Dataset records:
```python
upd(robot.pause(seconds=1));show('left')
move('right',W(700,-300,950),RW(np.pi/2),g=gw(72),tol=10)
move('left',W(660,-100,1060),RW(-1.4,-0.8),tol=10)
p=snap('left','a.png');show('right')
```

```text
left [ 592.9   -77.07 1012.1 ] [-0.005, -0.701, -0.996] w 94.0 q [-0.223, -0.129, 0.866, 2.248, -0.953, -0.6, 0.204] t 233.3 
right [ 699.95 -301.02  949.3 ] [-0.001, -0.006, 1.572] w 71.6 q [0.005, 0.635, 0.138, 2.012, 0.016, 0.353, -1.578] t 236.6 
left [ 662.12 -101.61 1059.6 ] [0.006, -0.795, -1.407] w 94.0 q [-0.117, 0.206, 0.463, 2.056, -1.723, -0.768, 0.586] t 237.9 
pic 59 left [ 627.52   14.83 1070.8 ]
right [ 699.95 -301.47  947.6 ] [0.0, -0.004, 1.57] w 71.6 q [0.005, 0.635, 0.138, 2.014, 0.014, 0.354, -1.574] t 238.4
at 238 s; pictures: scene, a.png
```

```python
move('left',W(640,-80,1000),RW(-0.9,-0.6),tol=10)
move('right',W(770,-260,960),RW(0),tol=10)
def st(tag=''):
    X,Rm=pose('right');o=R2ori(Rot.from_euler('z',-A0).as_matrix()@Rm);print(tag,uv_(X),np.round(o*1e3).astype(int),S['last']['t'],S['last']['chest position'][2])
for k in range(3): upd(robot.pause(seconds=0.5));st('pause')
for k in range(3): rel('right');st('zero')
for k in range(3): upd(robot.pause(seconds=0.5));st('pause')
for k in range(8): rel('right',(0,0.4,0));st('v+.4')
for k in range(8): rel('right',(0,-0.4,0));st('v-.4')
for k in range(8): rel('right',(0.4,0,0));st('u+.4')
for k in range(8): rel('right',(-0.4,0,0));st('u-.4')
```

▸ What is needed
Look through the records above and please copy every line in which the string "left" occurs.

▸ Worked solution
upd(robot.pause(seconds=1));show('left')
move('left',W(660,-100,1060),RW(-1.4,-0.8),tol=10)
p=snap('left','a.png');show('right')
left [ 592.9   -77.07 1012.1 ] [-0.005, -0.701, -0.996] w 94.0 q [-0.223, -0.129, 0.866, 2.248, -0.953, -0.6, 0.204] t 233.3 
left [ 662.12 -101.61 1059.6 ] [0.006, -0.795, -1.407] w 94.0 q [-0.117, 0.206, 0.463, 2.056, -1.723, -0.768, 0.586] t 237.9 
pic 59 left [ 627.52   14.83 1070.8 ]
move('left',W(640,-80,1000),RW(-0.9,-0.6),tol=10)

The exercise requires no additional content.